On a more technical front, the Vivaro also comes with emergency braking assist, hill start assist and a full steel bulkhead as standard. However, it doesn’t offer some of the more advanced systems that some rivals do, such as pedestrian detection; and, only a driver’s airbag is standard – adding more is an optional extra. This relative lack of standard equipment is one of the reasons for the Vivaro’s low three-star Euro NCAP safety rating.
The basic version offers a decent level of equipment, with digital radio, Bluetooth, steering-wheel mounted audio controls, the wide-angle blind-spot mirror and a driver’s seat that can be adjusted in a variety of directions all standard.
The step up to Sportive trim is well worth it, though, as you get things like cruise control, which will make the Vivaro much more adept at long-distance trips; and, it's at this level that the handy FlexCargo hatch comes included. Exterior features such as body-coloured bumpers and mirrors are nice to have, rather than actually useful.

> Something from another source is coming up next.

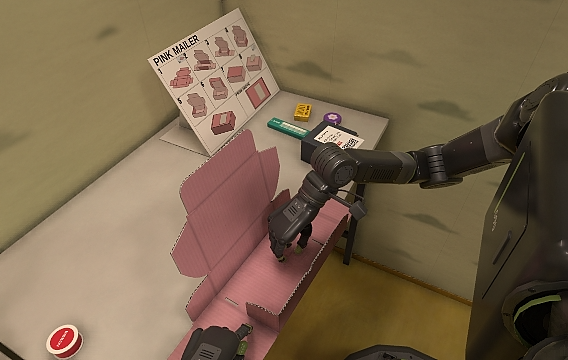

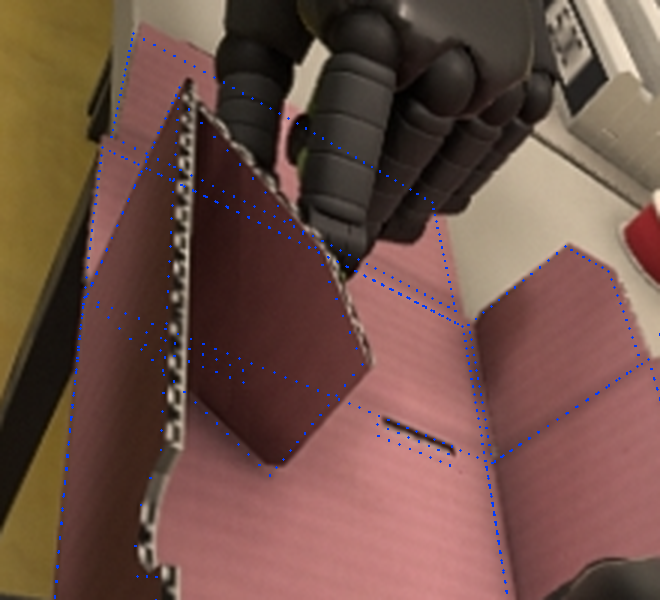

Heading up to Limited Edition Nav might bring welcome kit such as sat-nav, that narrow mobile phone cradle and automatic lights and wipers, but it also adds some graphics that resemble a long-regretted tattoo.
Having engines that are a little smaller than its rivals might cause some potential buyers to have doubts about the Vivaro right from the start, but they needn't worry. The 1.6-litre units are more than up to hauling the Vivaro and a decent-sized load, especially if you go for the punchy BiTurbo versions.
Beyond that, it also offers an excellent ride, good visibility and a practical loading bay, making it a great all-rounder.